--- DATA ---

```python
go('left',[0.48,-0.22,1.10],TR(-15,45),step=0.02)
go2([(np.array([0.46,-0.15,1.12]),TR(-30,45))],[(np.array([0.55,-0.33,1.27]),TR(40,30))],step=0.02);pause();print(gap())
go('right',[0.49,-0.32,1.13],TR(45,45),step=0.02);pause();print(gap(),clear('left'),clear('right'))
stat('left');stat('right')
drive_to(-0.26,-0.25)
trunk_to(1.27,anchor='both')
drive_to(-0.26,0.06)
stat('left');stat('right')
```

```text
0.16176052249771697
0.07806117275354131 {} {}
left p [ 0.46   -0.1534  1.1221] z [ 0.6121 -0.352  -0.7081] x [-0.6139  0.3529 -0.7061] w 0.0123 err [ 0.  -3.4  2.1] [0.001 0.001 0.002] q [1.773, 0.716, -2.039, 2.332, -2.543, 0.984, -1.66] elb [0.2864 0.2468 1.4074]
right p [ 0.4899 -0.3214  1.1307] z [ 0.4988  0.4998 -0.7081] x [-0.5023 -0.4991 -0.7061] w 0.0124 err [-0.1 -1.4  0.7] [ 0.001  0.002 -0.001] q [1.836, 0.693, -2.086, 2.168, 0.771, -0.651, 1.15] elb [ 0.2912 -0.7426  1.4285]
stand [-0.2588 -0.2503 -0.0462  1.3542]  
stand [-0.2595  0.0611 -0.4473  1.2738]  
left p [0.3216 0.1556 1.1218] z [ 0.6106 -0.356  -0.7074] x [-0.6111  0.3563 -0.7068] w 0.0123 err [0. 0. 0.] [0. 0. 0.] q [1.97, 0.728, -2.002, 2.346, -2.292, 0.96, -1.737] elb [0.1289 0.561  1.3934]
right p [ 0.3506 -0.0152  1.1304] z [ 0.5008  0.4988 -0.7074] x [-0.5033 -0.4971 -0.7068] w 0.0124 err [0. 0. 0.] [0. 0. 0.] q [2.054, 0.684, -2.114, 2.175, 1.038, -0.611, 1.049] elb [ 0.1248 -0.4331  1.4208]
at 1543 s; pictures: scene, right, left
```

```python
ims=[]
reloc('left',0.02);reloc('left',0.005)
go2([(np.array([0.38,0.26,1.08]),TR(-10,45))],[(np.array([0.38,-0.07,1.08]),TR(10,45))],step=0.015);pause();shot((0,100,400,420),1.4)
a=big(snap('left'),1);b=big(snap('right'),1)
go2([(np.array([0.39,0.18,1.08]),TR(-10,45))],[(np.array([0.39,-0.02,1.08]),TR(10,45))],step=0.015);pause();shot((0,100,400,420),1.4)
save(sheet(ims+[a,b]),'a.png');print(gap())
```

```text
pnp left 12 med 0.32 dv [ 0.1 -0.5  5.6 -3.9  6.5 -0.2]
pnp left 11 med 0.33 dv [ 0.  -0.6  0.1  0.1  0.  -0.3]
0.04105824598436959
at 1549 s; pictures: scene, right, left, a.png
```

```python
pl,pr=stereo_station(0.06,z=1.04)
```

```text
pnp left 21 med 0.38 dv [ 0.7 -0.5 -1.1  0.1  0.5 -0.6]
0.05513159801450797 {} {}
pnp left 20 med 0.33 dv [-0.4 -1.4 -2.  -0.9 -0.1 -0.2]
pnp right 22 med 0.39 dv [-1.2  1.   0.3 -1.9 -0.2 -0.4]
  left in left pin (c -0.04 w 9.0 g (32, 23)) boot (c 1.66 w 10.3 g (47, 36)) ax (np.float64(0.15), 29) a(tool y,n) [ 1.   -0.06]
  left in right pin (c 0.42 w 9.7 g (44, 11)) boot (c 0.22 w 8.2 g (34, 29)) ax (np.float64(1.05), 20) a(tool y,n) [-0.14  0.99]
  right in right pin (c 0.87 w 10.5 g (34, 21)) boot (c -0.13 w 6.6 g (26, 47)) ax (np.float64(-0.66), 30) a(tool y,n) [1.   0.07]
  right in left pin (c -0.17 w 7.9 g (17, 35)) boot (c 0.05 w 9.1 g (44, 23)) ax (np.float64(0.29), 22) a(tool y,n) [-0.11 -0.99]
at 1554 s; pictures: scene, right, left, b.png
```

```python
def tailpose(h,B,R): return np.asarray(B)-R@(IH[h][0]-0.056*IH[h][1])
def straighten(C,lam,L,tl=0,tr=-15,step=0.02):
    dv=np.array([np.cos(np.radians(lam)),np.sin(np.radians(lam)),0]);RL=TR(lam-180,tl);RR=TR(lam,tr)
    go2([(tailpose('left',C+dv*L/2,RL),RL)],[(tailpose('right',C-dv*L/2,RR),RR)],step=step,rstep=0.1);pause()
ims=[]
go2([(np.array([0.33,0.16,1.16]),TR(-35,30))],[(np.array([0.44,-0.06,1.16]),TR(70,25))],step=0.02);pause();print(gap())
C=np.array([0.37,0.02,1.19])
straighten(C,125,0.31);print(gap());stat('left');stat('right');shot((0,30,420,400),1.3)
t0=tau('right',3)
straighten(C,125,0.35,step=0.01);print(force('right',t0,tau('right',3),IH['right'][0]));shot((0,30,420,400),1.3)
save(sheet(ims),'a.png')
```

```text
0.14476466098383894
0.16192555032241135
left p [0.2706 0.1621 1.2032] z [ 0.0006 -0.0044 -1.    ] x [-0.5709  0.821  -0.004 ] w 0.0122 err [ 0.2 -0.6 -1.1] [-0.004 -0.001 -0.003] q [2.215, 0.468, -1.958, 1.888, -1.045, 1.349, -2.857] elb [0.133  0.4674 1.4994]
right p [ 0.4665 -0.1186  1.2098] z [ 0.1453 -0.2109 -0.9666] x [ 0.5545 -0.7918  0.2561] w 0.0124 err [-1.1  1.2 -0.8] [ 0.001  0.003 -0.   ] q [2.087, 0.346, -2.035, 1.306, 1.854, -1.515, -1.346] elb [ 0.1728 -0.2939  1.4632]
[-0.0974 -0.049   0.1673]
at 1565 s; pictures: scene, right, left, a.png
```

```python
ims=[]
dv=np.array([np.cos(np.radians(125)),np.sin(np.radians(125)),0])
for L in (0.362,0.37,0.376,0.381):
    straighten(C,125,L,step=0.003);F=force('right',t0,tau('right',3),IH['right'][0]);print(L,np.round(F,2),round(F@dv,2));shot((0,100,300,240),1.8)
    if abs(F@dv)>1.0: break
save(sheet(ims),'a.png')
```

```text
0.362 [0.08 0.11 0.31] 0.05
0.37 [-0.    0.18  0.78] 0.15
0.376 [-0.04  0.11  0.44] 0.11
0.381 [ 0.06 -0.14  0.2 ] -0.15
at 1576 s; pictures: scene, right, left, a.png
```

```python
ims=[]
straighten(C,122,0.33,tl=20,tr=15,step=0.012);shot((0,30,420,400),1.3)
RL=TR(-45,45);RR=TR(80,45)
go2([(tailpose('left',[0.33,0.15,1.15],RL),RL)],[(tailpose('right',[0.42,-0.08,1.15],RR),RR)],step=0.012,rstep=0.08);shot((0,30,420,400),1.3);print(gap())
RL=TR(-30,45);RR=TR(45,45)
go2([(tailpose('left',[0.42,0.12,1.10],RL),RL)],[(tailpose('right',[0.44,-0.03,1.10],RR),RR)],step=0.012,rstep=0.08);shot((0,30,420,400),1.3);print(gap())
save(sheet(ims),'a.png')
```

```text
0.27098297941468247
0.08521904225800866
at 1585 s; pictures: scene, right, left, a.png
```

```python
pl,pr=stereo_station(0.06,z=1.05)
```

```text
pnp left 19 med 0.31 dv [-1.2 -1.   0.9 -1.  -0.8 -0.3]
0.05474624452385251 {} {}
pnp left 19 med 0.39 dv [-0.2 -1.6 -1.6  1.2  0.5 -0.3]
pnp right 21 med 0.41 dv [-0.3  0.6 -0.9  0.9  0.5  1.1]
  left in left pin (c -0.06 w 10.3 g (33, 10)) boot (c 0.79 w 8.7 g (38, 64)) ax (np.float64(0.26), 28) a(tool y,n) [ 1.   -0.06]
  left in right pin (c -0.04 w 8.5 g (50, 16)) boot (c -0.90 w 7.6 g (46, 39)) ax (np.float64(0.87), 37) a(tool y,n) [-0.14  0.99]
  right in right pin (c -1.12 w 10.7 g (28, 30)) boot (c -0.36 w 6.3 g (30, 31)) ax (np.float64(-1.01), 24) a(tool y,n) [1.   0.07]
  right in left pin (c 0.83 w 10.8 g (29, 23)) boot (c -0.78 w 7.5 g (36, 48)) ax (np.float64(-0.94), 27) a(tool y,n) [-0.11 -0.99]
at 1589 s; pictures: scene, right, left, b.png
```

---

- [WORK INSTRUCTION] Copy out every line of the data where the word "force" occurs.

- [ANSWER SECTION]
straighten(C,125,0.35,step=0.01);print(force('right',t0,tau('right',3),IH['right'][0]));shot((0,30,420,400),1.3)
    straighten(C,125,L,step=0.003);F=force('right',t0,tau('right',3),IH['right'][0]);print(L,np.round(F,2),round(F@dv,2));shot((0,100,300,240),1.8)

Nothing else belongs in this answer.